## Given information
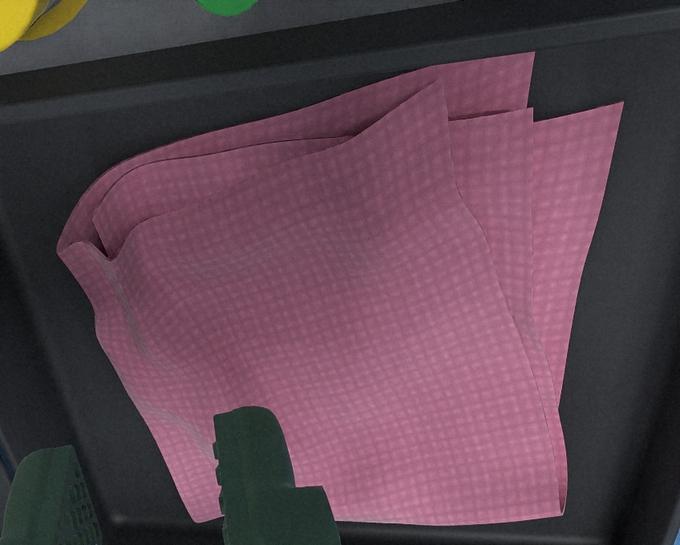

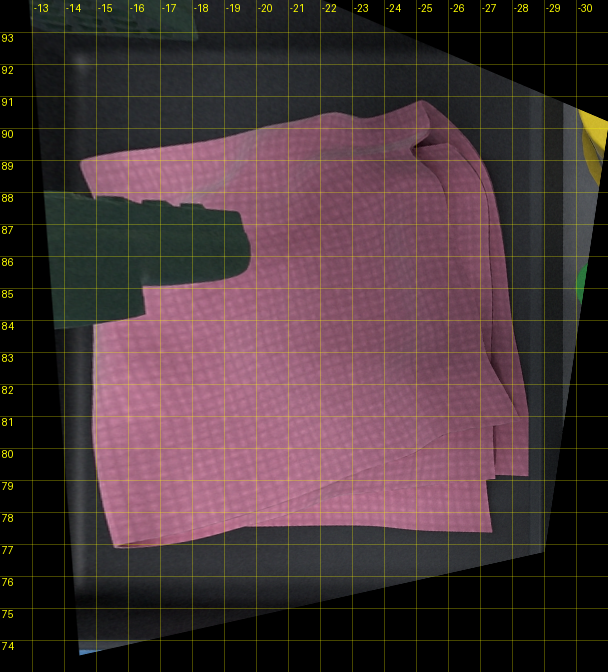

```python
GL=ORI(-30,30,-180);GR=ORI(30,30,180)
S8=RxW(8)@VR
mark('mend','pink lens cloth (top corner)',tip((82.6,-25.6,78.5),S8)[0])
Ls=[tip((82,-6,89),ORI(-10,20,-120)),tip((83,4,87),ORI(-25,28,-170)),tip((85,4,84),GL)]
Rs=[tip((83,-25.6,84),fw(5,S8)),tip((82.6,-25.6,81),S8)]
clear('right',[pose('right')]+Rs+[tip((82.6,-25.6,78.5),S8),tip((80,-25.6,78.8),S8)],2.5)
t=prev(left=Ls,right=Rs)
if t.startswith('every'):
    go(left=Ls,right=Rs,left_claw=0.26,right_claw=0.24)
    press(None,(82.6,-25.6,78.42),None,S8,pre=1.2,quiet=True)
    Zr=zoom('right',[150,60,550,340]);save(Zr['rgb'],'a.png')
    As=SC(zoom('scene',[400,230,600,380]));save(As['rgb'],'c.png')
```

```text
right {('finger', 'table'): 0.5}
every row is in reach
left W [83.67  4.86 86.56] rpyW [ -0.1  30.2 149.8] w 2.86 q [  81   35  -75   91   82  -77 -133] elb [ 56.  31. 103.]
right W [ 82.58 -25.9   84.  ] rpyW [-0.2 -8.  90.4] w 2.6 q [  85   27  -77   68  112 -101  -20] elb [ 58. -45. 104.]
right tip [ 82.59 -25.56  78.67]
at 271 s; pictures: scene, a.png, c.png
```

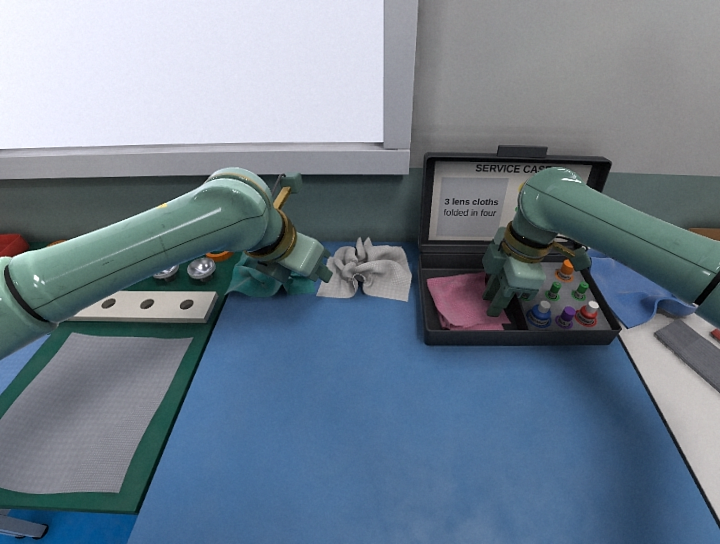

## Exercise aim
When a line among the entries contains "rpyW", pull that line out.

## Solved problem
left W [83.67  4.86 86.56] rpyW [ -0.1  30.2 149.8] w 2.86 q [  81   35  -75   91   82  -77 -133] elb [ 56.  31. 103.]
right W [ 82.58 -25.9   84.  ] rpyW [-0.2 -8.  90.4] w 2.6 q [  85   27  -77   68  112 -101  -20] elb [ 58. -45. 104.]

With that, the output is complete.